CODEWITHSUNDEEP
c++c++11operatorsmove-semanticsmove-constructor
RuLoViC
RuLoViC

Reputation: 855

Move semantics in C++11

I would like to fully understand move semantics in C++11. So I have written a couple of classes to see when different constructors are called:

#include <iostream>
using namespace std;

class A {
public:
    A() : a1_(0) {std::cout << "Calling constructor" << std::endl;}
    A(A&& other) {
        std::cout << "Calling move constructor" << std::endl;
        a1_ = other.a1_;
        other.a1_ = 0;
    }

    // Move assignment operator.
    A& operator=(A&& other) {
        std::cout << "Calling move operator" << std::endl;
        if (this != &other) {
            a1_ = other.a1_;
            other.a1_ = 0;
        }
        return *this;
    }

    // Copy constructor.
    A(const A& other) {
        std::cout << "Calling copy constructor" << std::endl;
        a1_ = other.a1_;
    }

    // Copy assignment operator.
    A& operator=(const A& other) {
        std::cout << "Calling copy assignment operator" << std::endl;
        if (this != &other) {
            a1_ = other.a1_;
        }
        return *this;
    }

private:
    int a1_;
};

class B {
    A oA_;

public:
    B() {}
    void setoA(A a) {oA_ = a;}
        A getoA() {return oA_;}
};

A createA() {
    A a1;
    return a1;
}

B createB() {
    B tmpB;
    A tmpA;
    tmpB.setoA(tmpA);
    return tmpB;
}

int main() {
    B b;
    A a;
    b.setoA(a);
    std::cout << "**************************" << std::endl;
    b.setoA(createA());
    std::cout << "**************************" << std::endl;
    b.setoA(std::move(createA()));
    std::cout << "**************************" << std::endl;
    B b2;
    b2.setoA(b.getoA());
    std::cout << "**************************" << std::endl;
    createB();

    return 0;
}

When I check the output of this code:

    Calling constructor

    Calling constructor

    Calling copy constructor

    Calling copy assignment operator

    ++++++++++++++++++++++++++++++++++

    Calling constructor

    Calling copy assignment operator

    ++++++++++++++++++++++++++++++++++

    Calling constructor

    Calling move constructor

    Calling copy assignment operator

    ++++++++++++++++++++++++++++++++++

    Calling constructor

    Calling copy constructor

    Calling copy assignment operator

    ++++++++++++++++++++++++++++++++++

    Calling constructor

    Calling constructor

    Calling copy constructor

    Calling copy assignment operator

I have some doubts here:

I thought that if you pass r-value, move constructor will be called, is that right? Isn't this b.setoA(createA()); an r-value?

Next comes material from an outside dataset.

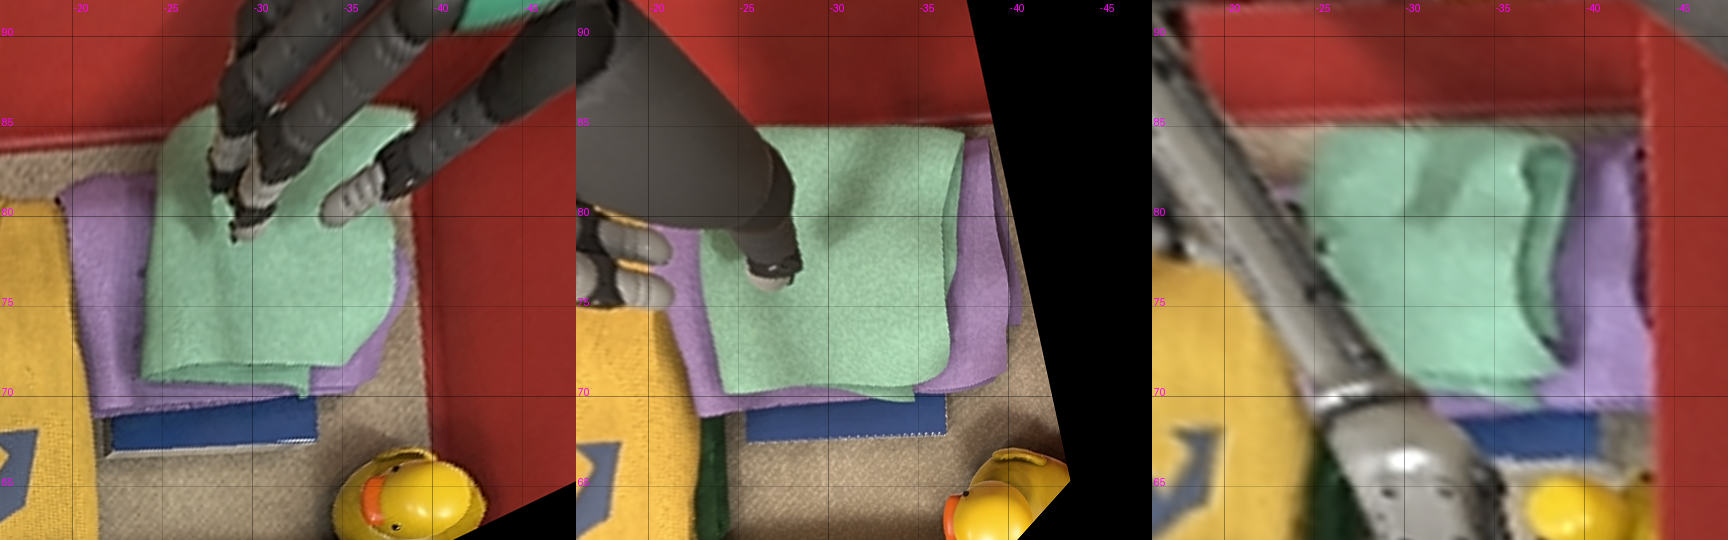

How can I make move constructor/operator being called?

Upvotes: 0

Views: 319

Answers (2)

Brian Bi
Brian Bi

Reputation: 119184

Some copies and moves may be optionally elided by the compiler. To prevent this, use -fno-elide-constructors in GCC and Clang. In addition, some move elisions became mandatory in C++17, so to force the compiler to use C++11 move semantics, use -std=c++11 as well.

Upvotes: 0

Aconcagua
Aconcagua

Reputation: 25526

First of all in first section, why is constructor being called twice?

Because you construct both an B and a A with the former having its own instance of A, which the first (the unexpected) constructor call comes from.

I thought that if you pass r-value move constructor will be called, is that right? Isn't this b.setoA(createA()); an r-value?

The constructor is called from within createA (and yes, return value is an r-value), however, copy elision occurs and the object is directly instantiated in the parameter variable of setoA.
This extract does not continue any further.